A large blow occurred recently to the Penans when longtime anti-logging activist and chieftain, Keleasu Naan, was found dead. Broken bones on the body led the Penans to believe he was murdered. Under pressure local police have announced that they will exhume Naan's body to determine his cause of death.
Meanwhile, Naan's son, Nick Keleasu, has stated that he was offered $8,000 dollars by a timber company to retract a statement he made in which he said he believed "foul play" was involved in his father's death.
Despite such setbacks—and the continuing destruction of the forest—Lukas Straumann is not without hope. He believes that some of the decade's worth of damage can be undone: "We should not forget that some of the secondary forests, which were logged in the 1980s, have regenerated and can still play an important cultural and environemental role."
He also sees new possibilities in the photos to reach-out to Malaysians and Southeast Asia in general. "I think these pictures will help raise global awareness on the Penan's struggle and their yet unresolved problems. The power of images can hardly be overestimated. By making them public on the internet, we also want to enable the Southeast Asian public to get access to them.
The electronic media are in a position to break the monopoly of the Malaysian, and in particular the Sarawak print media, many of which are controlled or influenced by the timber industry."
Developed countries can be a strong advocate for the forests of Borneo, if they step-up. Straumann explains that currently "the European Union is negotiating a "Voluntary Partnership Agreement" on timber trade issues with Malaysia.
European Citizens can pressure their governments not to relent to the lobbying of the Malaysian timber industry, which, on a worldwide scale, is playing a leading role in the destruction of the World's tropical forests - not only in Malaysia, but also in countries like Gabon, Guyana, Papua New Guinea."
Recently, a Malaysian company was stopped from deforesting 70% of Woodlark Island in Papua New Guinea for palm oil plantations because the plan was protested heavily by islanders and internationals.
Straumann describes Interhill as "one of the worst logging companies operating on Penan lands...[which] are now reinvesting their profits from the Penan's forests in a big hotel project." In 1984 when Manser went to Sarawak, 45% of its forest remained. Today, the figure is less than 10%. "In an overall view, things have clearly become worse for the Penan people," Straumann told Mongabay.

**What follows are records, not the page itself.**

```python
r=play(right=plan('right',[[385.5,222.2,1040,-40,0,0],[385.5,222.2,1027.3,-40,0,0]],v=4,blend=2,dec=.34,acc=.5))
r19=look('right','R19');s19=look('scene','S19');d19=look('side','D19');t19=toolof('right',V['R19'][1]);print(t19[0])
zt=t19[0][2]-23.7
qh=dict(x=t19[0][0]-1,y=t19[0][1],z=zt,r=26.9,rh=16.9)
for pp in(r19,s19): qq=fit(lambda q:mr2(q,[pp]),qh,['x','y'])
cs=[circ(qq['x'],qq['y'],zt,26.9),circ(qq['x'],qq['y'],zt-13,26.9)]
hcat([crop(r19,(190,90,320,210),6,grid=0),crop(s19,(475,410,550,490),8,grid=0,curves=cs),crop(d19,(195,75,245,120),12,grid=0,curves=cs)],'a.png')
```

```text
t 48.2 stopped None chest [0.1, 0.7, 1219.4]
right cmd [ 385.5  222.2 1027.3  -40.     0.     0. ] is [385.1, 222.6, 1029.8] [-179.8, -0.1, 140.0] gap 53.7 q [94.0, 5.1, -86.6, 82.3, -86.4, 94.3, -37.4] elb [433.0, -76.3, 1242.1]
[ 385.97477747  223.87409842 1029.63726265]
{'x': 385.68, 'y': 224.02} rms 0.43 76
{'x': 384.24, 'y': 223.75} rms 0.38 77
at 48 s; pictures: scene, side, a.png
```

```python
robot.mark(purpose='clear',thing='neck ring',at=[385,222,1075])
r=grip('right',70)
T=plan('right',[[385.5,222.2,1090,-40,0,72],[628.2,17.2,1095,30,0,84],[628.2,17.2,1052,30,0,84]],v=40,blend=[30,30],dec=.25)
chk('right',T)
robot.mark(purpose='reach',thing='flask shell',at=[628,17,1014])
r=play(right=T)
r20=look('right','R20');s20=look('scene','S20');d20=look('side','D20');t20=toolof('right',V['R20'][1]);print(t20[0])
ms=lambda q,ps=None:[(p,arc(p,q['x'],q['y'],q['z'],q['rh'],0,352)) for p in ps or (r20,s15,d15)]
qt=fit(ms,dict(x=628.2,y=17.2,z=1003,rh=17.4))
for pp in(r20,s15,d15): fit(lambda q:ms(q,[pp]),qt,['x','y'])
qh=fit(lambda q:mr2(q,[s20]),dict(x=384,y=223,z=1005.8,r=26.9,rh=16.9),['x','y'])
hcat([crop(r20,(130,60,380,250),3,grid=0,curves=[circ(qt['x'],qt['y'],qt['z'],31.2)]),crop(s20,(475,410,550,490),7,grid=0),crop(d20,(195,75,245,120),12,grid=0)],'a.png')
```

"After some ninety percent of Sarawak's forests have been logged, plantation projects, in particular for oil palm, and new hydropower schemes are new threats to the Penan's livelihood.
The combination of unrelenting deforestation and new rising threats to the region, creates a situation that probably would've spurred Bruno Manser into some daring action.
As it stands, if the situation on the ground doesn't change, his photos may be the best evidence of the lives the Penan peoples once possessed and the forest that used to be.